In their turn, 46 percent of Americans have reacted to Moscow’s involvement saying that it showed Russia “strong and shrewd” and 53 percent said Putin had the upper hand in Syria versus 22 percent that supported Obama, according to a Fox News survey.
Stop Listening to Poroshenko’s Lies
And finally there goes the Ukrainian crisis that has been dominating global media headlines since the early 2014. The Western public opinion labeled Russia as an aggressor, and now Moscow kills two birds with one stone: first, the Syrian campaign has put the Ukrainian crisis to the back burner and second, Russia is currently restoring its image as the protector of the world.
By the way, now people can see what happens if Russia really goes to war –Western media should take back their allegations of Russian armies in Donbass and stop believing Poroshenko when he tells about Russian military planes flying over Ukraine.
As for the information warfare… To put it in a nutshell, it continues. Western media claim that Russia is targeting Syrian opposition forces, but their accusations are not that strong because they have to bear in mind the public endorsement of the campaign.
Russia has only three sources that spread info about its war in Syria to the world: the Defense Ministry’s social networks (being consistently run in English and provided with videos, good job!), RT and the news website Sputnik. Only three of them… Too few to inculcate the Russian point of view.

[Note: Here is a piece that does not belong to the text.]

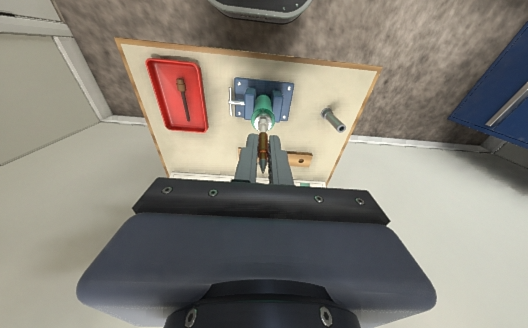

#СИРИЯ #ВИДЕО Уничтожение крупного склада боеприпасов западнее ДЖУББ-ЭЗ-ЗАРУР (пров.#ХАМА) https://t.co/hke1GNhydr pic.twitter.com/fPdBNY6eah
— Минобороны России (@mod_russia) October 19, 2015
And the lie machine has been already put in motion: first, reports about civilian deaths had emerged before planes took off to deliver their first airstrikes, and Twitter was quickly flooded with fake three-year-old videos of “downed Russian bomber” and English hashtags such as “Russia_is_killing_children” in Arabic tweets. Seems like someone was diligently preparing this propaganda.
Thus, Russia painted itself into a corner and now must stick to the principle “No retreat, no surrender” – otherwise its image will incur irreparable losses. But if Russia wins, and it has no other alternative, it will win a slew of points.